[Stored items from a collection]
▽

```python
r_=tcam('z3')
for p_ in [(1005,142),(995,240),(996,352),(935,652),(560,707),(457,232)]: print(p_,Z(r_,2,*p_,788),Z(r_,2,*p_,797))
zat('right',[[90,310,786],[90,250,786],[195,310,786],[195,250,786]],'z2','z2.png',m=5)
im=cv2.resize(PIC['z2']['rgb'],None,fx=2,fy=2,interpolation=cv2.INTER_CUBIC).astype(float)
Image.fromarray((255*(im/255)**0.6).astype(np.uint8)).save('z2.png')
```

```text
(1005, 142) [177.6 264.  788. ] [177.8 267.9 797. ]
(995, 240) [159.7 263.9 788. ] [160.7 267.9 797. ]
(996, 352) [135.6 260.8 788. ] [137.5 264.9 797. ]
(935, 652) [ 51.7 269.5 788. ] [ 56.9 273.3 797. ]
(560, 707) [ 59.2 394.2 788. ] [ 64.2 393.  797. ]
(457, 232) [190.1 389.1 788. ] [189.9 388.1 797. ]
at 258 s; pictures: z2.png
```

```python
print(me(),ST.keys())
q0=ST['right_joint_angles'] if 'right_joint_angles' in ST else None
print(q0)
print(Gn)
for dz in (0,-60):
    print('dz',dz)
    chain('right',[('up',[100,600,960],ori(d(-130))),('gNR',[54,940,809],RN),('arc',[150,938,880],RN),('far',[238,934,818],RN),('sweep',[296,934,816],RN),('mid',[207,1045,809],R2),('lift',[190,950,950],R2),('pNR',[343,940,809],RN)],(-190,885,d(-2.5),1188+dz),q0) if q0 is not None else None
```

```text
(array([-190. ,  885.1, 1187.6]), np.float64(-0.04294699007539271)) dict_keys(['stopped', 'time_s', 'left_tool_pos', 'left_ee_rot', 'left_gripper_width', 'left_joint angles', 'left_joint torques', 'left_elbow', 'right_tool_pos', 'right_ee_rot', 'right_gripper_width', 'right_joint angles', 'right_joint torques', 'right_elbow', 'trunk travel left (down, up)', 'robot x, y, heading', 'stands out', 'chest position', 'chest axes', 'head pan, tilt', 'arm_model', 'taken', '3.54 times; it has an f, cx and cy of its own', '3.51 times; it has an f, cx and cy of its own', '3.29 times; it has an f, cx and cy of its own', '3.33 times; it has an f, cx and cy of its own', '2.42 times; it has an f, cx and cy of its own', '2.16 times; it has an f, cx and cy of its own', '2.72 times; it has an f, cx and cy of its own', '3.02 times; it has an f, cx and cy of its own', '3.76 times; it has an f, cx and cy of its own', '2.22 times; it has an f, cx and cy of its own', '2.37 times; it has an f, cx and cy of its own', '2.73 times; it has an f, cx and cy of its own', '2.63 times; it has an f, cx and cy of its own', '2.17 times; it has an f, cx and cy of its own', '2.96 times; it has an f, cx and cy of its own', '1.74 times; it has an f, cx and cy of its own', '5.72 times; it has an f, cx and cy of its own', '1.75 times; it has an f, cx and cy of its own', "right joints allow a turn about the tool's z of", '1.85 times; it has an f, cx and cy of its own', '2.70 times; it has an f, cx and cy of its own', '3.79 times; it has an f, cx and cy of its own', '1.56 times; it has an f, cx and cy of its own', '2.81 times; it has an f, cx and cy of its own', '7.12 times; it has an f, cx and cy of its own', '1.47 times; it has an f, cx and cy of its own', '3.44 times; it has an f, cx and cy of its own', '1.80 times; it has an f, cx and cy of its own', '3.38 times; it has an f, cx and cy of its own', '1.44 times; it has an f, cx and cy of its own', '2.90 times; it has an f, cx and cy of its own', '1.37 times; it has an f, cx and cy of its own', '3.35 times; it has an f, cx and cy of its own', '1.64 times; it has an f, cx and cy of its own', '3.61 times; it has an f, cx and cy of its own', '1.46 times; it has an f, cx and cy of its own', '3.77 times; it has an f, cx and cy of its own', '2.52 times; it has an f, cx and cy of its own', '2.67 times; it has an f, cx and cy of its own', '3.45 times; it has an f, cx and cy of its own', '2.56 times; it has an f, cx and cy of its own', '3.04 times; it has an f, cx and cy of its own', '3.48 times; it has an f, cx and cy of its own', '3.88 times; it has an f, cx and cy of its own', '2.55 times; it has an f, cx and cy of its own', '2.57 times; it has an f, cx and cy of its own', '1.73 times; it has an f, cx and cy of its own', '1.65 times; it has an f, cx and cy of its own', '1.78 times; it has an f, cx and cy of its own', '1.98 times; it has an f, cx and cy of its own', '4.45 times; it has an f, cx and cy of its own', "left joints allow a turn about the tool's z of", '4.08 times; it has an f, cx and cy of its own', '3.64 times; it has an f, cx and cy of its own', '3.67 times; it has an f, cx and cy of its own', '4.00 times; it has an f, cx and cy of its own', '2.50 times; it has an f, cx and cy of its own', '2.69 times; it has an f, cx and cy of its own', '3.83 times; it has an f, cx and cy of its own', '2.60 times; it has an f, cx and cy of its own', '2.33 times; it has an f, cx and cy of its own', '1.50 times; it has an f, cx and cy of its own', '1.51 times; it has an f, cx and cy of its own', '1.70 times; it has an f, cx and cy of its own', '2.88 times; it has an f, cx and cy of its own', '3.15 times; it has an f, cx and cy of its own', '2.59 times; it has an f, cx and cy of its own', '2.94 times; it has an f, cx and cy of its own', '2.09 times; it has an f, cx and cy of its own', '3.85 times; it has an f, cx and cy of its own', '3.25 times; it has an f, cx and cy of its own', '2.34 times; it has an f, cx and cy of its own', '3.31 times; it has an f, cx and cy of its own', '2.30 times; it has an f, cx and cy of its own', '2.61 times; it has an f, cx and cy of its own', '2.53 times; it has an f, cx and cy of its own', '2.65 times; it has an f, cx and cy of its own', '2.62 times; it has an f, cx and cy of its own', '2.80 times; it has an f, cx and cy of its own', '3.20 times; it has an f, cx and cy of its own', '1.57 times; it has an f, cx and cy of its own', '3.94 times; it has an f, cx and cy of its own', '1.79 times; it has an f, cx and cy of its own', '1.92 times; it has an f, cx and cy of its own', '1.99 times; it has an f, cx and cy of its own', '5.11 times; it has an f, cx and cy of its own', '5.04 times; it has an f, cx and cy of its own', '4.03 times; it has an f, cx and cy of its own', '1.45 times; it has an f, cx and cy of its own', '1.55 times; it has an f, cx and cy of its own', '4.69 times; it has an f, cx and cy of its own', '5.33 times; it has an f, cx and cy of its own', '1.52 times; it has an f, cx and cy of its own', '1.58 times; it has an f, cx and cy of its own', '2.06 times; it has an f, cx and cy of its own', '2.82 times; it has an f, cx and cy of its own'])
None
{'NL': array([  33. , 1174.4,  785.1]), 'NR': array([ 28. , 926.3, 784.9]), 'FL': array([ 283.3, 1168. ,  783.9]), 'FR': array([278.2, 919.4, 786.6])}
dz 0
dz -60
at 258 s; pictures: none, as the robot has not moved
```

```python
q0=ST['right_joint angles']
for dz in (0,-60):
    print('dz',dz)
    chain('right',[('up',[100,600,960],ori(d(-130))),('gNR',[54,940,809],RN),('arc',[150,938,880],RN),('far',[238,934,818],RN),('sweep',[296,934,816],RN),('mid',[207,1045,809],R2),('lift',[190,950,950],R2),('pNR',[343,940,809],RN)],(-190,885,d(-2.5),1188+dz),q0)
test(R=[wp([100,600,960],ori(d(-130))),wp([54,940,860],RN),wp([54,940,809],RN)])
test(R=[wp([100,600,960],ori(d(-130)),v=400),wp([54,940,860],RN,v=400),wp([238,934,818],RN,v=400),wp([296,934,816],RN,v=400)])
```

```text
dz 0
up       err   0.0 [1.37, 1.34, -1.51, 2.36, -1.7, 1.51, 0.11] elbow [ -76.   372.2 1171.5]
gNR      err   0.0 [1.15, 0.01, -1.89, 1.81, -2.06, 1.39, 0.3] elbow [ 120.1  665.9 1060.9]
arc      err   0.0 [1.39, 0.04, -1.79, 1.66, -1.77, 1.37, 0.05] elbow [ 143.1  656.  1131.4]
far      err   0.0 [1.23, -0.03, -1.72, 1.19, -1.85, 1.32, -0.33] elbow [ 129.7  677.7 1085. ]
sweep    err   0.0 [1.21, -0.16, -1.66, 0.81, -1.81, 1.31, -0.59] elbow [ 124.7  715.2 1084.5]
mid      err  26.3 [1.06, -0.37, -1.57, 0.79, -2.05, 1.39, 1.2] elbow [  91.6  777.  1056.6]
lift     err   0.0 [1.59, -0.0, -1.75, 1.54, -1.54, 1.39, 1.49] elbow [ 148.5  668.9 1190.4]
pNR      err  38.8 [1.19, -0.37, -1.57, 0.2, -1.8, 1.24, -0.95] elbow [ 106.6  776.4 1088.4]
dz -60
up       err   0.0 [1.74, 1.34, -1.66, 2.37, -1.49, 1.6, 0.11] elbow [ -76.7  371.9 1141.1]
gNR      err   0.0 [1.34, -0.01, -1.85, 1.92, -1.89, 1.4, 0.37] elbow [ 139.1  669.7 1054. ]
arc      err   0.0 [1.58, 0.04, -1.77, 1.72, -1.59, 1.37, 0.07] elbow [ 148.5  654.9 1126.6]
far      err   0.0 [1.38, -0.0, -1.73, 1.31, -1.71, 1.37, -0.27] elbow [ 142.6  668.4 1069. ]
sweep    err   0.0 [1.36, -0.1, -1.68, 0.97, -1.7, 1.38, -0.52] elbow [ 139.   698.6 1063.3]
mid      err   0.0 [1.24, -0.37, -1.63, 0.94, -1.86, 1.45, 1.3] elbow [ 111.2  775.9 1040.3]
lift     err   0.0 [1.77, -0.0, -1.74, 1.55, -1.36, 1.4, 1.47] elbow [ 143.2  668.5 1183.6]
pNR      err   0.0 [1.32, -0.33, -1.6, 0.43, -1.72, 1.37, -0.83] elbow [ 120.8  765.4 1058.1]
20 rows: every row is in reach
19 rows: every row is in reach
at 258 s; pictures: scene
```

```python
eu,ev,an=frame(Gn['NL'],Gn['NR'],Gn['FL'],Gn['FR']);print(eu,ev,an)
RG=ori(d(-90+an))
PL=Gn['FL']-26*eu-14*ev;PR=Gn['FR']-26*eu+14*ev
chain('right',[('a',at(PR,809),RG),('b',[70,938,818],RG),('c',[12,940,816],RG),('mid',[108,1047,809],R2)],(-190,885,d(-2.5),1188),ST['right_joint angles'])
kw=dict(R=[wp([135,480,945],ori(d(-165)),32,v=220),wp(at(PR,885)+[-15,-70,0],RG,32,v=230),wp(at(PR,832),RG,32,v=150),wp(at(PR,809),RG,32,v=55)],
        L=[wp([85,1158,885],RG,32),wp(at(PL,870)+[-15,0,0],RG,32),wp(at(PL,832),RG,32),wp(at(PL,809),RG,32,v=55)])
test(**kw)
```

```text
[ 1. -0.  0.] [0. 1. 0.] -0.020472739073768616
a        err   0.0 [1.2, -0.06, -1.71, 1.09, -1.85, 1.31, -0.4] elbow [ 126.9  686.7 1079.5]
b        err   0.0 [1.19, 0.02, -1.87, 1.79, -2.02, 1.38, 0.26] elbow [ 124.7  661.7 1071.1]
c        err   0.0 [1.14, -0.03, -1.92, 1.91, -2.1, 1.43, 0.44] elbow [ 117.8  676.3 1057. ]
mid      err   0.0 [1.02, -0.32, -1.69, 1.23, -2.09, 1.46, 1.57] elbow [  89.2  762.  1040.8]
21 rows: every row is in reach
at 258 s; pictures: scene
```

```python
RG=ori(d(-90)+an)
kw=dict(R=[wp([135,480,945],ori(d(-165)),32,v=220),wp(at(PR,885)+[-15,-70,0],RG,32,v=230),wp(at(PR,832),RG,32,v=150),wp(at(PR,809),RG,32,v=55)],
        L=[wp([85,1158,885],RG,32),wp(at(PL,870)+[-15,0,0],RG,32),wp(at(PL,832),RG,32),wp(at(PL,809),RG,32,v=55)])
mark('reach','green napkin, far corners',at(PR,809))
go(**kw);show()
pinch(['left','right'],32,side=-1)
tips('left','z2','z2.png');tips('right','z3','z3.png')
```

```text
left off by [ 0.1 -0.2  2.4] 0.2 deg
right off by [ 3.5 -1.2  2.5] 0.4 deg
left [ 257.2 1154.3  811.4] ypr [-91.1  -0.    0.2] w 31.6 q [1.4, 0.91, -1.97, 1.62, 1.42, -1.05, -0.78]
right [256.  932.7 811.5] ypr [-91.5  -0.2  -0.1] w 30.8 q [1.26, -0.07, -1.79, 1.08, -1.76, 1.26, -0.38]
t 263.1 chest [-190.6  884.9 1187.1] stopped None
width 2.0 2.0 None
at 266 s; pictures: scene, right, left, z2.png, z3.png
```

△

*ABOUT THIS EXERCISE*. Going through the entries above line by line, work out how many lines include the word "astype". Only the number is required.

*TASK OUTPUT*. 2